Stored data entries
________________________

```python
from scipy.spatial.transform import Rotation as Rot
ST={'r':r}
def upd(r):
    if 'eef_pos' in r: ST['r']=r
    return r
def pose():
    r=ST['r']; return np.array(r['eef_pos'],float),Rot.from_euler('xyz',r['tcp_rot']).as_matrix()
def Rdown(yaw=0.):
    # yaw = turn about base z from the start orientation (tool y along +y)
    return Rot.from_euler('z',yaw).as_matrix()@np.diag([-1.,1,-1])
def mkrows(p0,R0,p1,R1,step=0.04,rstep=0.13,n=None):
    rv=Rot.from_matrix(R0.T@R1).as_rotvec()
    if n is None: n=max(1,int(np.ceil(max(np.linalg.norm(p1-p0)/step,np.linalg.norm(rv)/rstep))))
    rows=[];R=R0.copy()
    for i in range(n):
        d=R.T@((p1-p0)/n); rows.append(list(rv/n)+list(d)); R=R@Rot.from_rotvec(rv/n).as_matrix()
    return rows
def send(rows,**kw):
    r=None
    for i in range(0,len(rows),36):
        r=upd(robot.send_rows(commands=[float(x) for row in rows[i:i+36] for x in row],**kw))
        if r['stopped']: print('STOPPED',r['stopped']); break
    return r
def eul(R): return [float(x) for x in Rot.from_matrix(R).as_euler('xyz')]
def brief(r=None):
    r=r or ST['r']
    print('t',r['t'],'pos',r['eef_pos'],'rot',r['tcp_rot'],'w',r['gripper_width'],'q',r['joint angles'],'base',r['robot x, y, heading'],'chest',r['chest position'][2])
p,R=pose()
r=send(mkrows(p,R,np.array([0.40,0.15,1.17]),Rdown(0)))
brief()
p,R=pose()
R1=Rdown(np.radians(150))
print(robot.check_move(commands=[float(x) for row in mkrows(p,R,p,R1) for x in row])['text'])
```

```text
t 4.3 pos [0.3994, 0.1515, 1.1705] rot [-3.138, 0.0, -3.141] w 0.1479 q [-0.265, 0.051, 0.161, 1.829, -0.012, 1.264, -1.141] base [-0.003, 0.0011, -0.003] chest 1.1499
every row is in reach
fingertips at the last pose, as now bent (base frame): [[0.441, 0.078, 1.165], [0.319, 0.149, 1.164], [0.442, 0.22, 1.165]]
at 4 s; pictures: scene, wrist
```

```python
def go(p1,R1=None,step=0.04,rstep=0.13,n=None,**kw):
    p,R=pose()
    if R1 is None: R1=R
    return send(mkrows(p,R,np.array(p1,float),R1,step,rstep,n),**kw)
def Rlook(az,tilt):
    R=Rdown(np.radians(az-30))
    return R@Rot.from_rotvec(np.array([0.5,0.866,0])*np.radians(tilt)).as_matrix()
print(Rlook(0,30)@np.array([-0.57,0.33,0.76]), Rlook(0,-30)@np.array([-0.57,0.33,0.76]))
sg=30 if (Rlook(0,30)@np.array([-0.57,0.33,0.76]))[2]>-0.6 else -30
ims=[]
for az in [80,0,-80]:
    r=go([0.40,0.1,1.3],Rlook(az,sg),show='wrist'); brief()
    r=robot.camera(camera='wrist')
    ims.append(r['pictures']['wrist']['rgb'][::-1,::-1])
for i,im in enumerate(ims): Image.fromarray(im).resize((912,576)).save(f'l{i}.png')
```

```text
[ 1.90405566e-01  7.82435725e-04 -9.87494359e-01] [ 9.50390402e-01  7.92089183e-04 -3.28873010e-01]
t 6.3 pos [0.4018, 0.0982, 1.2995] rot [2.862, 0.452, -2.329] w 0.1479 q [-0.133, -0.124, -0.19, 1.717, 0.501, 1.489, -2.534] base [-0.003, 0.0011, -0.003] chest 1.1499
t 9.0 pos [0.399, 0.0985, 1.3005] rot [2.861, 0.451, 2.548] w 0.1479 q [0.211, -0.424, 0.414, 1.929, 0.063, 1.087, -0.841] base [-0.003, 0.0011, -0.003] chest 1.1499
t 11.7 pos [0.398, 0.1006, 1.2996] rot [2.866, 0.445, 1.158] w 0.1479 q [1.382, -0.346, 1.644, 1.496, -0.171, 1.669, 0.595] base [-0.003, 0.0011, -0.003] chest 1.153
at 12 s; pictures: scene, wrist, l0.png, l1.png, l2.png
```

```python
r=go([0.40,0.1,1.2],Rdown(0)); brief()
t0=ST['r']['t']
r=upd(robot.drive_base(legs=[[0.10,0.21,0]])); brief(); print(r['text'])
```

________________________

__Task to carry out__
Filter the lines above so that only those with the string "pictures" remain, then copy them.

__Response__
at 4 s; pictures: scene, wrist
    ims.append(r['pictures']['wrist']['rgb'][::-1,::-1])
at 12 s; pictures: scene, wrist, l0.png, l1.png, l2.png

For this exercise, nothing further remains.